David Gerard wrote:
Tomer Chachamu (the.r3m0t@gmail.com) [050329 06:30]:
On Tue, 29 Mar 2005 03:30:25 +0800, b schewek schewek@linuxmail.org wrote:
Have there been any considerations to add support for the following ideas: http://meta.wikimedia.org/wiki/Reviewed_article_version
People have not yet agreed on [[meta:Article_validation]] - even some basic issues, such as whether to show to anons the reviewed or latest version. I can't imagine support for this will be in 1.5.
That's a really bad thing, considering a pile of plans are hung waiting for just that feature or something like it.
Yes, I think we need to have an understanding of what needs to be done in this 1.5 version. We do *not* need to decide such issues as whether to show anons the reviewed or latest version. All we need for starters is... starters.
What I envision for 1.5 is the simplest possible data gathering tool.
People rate articles, and we record everything about that rating -- who did the rating, what was the rating, what version was rated, etc. Then we do nothing at all with the data except study it. We can anonymize it and share it, and people can run studies of various kinds on how to combine the ratings effectively.
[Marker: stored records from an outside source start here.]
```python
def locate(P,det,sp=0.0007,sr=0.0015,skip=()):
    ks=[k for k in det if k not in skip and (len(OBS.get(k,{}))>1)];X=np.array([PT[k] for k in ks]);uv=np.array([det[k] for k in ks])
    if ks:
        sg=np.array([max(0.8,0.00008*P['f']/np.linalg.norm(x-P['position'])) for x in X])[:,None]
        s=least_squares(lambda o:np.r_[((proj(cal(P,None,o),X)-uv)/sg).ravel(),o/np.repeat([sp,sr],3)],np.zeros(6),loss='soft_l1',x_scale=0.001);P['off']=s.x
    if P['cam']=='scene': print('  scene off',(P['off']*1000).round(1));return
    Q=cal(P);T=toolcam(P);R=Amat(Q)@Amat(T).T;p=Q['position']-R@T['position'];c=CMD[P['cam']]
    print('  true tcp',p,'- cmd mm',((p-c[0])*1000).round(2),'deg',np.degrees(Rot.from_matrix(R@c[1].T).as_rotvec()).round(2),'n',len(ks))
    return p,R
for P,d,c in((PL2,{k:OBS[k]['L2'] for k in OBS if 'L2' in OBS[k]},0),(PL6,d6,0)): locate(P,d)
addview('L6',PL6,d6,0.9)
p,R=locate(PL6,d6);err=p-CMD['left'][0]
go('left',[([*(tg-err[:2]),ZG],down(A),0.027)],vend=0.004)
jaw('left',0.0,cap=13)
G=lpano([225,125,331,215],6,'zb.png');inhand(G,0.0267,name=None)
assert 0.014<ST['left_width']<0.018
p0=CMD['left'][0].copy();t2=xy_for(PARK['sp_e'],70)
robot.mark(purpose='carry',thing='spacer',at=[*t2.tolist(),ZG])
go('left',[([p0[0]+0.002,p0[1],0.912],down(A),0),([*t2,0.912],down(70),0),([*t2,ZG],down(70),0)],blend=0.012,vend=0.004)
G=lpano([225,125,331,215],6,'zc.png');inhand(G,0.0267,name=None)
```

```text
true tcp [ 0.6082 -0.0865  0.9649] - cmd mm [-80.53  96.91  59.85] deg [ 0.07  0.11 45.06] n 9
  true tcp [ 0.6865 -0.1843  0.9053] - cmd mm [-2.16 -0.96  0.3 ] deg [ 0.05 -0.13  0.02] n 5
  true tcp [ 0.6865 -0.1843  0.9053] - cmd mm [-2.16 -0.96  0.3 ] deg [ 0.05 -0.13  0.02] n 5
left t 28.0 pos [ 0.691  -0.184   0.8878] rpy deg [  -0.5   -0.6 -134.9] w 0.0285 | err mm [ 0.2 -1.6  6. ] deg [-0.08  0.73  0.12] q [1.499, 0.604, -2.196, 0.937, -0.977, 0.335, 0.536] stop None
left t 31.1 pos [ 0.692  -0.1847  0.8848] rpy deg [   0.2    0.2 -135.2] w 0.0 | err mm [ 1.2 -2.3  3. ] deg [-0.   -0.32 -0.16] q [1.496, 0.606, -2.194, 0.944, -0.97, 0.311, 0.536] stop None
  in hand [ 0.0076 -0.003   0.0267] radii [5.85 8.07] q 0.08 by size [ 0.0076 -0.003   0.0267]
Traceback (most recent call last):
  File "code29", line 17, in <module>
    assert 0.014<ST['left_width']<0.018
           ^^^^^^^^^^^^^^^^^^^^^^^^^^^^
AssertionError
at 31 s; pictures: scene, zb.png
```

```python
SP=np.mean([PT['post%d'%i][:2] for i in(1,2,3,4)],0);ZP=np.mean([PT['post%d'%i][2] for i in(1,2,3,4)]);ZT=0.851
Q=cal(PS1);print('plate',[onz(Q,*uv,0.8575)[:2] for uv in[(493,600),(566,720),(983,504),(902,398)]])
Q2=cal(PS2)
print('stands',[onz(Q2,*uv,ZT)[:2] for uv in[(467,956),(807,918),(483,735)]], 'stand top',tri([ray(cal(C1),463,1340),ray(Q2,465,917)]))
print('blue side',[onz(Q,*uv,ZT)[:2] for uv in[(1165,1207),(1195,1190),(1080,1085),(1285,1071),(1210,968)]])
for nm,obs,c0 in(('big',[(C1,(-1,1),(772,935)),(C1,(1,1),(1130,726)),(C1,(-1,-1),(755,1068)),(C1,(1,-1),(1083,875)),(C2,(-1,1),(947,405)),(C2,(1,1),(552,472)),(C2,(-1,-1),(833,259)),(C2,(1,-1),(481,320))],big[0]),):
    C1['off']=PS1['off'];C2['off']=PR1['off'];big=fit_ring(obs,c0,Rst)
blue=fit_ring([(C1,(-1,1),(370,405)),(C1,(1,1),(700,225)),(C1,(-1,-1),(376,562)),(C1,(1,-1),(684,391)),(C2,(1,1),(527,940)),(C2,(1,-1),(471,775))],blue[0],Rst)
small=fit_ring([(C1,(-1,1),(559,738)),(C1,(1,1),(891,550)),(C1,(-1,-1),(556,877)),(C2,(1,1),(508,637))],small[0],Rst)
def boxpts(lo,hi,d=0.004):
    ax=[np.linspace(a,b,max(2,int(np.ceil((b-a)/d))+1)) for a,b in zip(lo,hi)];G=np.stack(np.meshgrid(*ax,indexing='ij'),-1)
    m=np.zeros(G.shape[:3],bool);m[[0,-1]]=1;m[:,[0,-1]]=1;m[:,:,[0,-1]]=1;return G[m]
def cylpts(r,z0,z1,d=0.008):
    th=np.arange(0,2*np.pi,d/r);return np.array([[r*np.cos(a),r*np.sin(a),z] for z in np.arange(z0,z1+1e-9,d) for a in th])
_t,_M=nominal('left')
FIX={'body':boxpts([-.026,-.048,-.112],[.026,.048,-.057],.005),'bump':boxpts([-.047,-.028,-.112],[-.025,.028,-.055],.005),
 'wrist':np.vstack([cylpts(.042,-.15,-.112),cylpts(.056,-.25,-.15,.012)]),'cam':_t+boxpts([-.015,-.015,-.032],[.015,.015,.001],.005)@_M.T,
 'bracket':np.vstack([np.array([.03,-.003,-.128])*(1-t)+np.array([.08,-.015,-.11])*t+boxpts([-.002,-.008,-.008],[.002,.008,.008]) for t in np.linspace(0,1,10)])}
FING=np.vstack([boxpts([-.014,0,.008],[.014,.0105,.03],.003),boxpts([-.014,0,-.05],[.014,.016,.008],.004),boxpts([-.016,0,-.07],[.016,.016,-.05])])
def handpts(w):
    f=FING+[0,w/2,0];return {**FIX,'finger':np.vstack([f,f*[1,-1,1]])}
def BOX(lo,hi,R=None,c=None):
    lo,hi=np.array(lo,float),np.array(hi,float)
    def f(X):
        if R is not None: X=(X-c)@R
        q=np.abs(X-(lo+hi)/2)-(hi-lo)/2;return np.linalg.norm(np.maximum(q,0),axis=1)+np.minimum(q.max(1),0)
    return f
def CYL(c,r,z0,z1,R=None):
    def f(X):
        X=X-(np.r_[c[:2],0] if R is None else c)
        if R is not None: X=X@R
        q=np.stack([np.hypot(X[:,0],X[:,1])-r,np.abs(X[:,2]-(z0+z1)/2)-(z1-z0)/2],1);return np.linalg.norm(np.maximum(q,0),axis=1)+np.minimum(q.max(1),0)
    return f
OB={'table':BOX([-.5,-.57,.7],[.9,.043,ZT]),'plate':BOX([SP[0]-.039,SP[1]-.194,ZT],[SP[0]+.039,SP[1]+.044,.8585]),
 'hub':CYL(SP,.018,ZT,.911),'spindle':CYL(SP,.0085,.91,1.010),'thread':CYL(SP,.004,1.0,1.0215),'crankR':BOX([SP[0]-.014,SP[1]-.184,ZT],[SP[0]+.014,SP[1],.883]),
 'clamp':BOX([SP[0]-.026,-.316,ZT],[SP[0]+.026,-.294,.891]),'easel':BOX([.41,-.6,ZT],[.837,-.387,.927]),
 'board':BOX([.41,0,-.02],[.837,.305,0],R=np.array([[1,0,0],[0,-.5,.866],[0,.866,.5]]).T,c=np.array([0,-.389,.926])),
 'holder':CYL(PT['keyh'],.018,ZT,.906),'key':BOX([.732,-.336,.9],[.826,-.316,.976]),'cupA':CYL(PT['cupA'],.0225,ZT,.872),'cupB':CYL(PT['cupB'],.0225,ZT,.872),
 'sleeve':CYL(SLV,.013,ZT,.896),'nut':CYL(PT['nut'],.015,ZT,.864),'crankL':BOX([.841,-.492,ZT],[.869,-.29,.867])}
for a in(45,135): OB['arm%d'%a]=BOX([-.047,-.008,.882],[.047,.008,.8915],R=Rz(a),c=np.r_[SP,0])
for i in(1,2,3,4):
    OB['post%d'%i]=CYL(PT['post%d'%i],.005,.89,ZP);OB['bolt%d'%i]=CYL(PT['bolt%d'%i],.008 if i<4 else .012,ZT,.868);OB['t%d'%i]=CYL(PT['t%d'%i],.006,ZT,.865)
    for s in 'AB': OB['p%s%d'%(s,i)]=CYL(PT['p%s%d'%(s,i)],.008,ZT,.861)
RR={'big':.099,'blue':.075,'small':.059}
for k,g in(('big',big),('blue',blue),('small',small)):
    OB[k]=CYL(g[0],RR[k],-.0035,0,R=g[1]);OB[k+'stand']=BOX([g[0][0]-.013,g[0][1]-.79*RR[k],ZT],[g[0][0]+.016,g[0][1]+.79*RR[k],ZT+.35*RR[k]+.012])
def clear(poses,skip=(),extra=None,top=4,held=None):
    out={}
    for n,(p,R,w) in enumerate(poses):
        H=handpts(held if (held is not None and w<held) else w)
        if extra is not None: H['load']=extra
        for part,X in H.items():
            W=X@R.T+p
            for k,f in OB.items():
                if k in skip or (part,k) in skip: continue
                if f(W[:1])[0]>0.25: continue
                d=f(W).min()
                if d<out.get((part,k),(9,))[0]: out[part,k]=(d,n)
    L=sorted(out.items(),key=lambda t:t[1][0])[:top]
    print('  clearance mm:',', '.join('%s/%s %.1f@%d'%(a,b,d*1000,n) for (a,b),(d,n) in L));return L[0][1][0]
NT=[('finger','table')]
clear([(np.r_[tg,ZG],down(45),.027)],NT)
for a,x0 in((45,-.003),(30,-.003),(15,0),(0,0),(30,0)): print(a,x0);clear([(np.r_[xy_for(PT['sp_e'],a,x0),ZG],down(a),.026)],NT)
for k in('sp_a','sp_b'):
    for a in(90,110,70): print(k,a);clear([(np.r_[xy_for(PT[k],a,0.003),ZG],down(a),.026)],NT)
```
We can look at the ratings and see if they are sane, or where they are sane... do anons do a good job of rating? do experienced editors tend to give the same ratings, etc.
The beauty of just gathering data and studying it for awhile, with *no actual implications for the site*, is that we don't have to "a priori" figure out how to prevent the ratings system from becoming a slashdot-style karma-whoring game. We just gather the data, and think really really hard about it.